Selain itu, yang menjadi masalah juga bahwa kebanyakan orang lebih sering mengeluh dan lupa melakukan pemecahan masalah. Sebagai hasilnya, banyak orang mengeluh untuk melepaskan sesuatu, tetapi tidak menyelesaikan masalah atau membuat perubahan, sehingga membuat keluhan sama sekali tidak efektif. Masalahnya tetap ada, sehingga keluhan pun akan terus-menerus berlangsung.

Dari sini, sudah kita temukan alasan mengapa para ulama salaf berusaha menghindari tindakan mengeluh, sebagaimana penjelasan Ibnul-Jauzi berikut:

وقد كان السلف يكرهون الشكوى إلى الخلق، والشكوى وإن كان فيها راحة إلا أنها تدل على ضعف وذل والصبر عنها دليل على قوة وعز. اهـ. من الثبات عند الممات .

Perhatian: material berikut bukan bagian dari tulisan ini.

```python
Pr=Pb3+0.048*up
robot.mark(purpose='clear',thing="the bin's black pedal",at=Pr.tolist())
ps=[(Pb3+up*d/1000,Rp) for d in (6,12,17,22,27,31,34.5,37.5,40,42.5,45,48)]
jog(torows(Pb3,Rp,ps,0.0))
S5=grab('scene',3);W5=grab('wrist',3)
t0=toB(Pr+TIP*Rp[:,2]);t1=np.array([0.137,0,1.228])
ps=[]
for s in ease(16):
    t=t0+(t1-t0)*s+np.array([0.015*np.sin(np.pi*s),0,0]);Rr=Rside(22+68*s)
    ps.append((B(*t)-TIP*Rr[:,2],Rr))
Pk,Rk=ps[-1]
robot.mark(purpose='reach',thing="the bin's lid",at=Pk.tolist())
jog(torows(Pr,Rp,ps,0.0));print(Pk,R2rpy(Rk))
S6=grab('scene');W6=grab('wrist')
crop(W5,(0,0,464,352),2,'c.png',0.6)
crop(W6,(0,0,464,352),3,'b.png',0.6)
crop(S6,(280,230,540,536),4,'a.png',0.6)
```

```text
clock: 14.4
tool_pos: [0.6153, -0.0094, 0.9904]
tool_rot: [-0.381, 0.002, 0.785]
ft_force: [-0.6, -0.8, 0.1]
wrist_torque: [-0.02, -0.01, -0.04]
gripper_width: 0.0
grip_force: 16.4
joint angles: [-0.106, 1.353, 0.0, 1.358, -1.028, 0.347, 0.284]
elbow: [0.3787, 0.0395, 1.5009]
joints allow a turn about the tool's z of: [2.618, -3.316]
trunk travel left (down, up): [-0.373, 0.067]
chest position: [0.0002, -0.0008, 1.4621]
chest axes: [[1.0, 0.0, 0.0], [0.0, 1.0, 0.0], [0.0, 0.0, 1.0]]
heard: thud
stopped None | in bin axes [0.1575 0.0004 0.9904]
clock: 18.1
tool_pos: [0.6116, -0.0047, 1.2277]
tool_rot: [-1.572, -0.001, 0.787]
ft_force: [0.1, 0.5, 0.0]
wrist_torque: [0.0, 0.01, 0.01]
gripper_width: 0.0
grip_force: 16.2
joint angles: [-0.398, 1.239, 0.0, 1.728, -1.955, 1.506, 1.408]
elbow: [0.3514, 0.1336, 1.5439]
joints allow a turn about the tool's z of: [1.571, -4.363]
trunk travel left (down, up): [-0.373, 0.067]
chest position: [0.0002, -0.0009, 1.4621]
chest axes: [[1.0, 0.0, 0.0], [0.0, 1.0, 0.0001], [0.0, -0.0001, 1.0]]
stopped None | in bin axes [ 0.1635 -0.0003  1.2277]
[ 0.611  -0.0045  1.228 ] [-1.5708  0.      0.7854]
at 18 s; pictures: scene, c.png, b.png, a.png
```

"Para ulama salaf tidaklah suka mengeluh kepada manusia. Tindakan mengeluh meskipun membawa kenyamanan hati, hal itu menunjukkan kelemahan dan kehinaan diri, sedangkan bersabar dari mengungkapkan keluhan adalah bukti kekuatan dan kemuliaan diri."⁵

Sekian.

-----------------------------
¹ Zhihar adalah ungkapan suami menyerupakan istrinya dengan salah seorang mahramnya, seperti ibu atau saudara perempuan. Di zaman Jahiliah, masyarakat Arab menganggap zhihar sebagai salah satu cara talak. Namun, syariat Islam menetapkan zhihar dengan ketentuan lain selain talak. (Lihat: Mushthafa al-Khin, al-Fiqh al-Manhaji, vol IV/hlm. 146)
² Lathaif Qur'aniyyah, hlm. 126—128.
³ Keterangan serupa juga didapati dalam al-Iklil fi Istinbathit-Tanzil karya Imam as-Suyuthi (vol I/hlm. 156), Aysarut-Tafasir karya Syekh Abu Bakar al-Jazari (vol II/hlm. 641), al-Jami' li Ahkamil-Qur'an karya Imam Syamsuddin al-Qurthubi (vol IX/hlm. 252) serta kitab-kitab tafsir lainnya. Di situ dijelaskan, boleh mengadu jika tujuannya untuk mengetahui keadaan yang perlu diperbaiki atau diobati.
⁴ Imam Abu Hamid al-Ghazali, Ihya' 'Ulumiddin, vol IV/hlm. 84.
⁵ Ibnul-Jauzi, ats-Tsabat 'indal-Mamat, vol I/hlm. 55.